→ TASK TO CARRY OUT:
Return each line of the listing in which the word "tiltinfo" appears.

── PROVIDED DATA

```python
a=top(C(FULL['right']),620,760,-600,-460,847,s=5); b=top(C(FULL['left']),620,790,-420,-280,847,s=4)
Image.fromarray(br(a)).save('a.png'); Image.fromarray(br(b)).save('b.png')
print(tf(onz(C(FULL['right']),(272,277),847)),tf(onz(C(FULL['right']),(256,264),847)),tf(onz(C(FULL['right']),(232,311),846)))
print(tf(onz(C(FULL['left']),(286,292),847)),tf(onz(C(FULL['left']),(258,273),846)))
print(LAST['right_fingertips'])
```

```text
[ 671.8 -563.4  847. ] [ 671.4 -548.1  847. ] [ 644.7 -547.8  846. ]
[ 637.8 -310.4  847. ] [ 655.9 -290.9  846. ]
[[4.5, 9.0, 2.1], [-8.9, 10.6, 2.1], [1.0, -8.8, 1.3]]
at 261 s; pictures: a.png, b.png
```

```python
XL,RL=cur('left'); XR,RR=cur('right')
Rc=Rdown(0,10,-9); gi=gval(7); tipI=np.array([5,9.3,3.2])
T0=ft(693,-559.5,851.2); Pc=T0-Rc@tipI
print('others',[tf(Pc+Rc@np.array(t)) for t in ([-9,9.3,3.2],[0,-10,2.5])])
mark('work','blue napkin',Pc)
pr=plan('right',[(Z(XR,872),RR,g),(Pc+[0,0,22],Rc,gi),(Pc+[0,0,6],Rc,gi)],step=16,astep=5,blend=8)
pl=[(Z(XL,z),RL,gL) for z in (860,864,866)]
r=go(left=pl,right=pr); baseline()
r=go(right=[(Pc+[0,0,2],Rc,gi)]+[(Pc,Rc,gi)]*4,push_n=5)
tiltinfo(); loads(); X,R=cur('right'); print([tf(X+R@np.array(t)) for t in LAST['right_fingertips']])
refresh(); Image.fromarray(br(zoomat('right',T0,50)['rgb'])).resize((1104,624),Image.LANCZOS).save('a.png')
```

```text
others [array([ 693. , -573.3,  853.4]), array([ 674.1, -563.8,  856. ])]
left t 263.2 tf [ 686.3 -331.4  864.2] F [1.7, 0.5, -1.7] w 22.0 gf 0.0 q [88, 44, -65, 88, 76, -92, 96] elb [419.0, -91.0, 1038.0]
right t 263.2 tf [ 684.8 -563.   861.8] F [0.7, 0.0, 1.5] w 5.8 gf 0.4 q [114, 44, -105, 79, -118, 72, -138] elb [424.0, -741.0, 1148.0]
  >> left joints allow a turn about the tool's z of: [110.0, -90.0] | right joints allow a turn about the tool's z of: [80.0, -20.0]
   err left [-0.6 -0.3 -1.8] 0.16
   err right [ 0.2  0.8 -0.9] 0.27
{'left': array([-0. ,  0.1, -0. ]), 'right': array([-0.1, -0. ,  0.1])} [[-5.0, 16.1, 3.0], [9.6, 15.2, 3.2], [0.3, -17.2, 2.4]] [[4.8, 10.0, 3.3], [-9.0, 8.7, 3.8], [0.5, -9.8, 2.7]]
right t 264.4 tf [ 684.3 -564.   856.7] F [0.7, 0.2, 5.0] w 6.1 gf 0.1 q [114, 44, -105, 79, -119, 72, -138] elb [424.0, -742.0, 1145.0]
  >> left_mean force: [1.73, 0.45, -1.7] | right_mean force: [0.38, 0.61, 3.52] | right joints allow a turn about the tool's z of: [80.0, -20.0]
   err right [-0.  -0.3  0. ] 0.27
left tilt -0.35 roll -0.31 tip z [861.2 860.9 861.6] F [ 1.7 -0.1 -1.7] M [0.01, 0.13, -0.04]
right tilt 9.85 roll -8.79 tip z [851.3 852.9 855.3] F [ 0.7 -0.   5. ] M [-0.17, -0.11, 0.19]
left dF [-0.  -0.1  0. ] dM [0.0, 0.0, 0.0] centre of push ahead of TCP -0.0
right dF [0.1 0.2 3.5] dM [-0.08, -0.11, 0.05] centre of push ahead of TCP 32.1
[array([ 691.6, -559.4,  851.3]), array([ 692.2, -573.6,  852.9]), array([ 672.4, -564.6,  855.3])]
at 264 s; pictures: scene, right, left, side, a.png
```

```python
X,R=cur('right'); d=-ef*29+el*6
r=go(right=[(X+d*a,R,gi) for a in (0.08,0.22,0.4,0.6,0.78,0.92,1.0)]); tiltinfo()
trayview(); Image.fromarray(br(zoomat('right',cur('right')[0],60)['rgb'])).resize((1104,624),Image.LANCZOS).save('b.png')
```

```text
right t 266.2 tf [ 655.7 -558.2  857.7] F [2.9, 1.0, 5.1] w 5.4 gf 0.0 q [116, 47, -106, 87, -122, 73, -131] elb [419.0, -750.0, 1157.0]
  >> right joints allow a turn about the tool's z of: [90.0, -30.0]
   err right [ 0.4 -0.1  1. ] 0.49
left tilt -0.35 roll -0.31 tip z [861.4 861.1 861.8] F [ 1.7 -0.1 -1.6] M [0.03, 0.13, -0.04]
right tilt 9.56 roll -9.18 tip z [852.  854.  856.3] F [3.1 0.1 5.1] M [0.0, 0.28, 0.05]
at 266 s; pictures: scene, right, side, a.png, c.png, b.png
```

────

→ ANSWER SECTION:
tiltinfo(); loads(); X,R=cur('right'); print([tf(X+R@np.array(t)) for t in LAST['right_fingertips']])
r=go(right=[(X+d*a,R,gi) for a in (0.08,0.22,0.4,0.6,0.78,0.92,1.0)]); tiltinfo()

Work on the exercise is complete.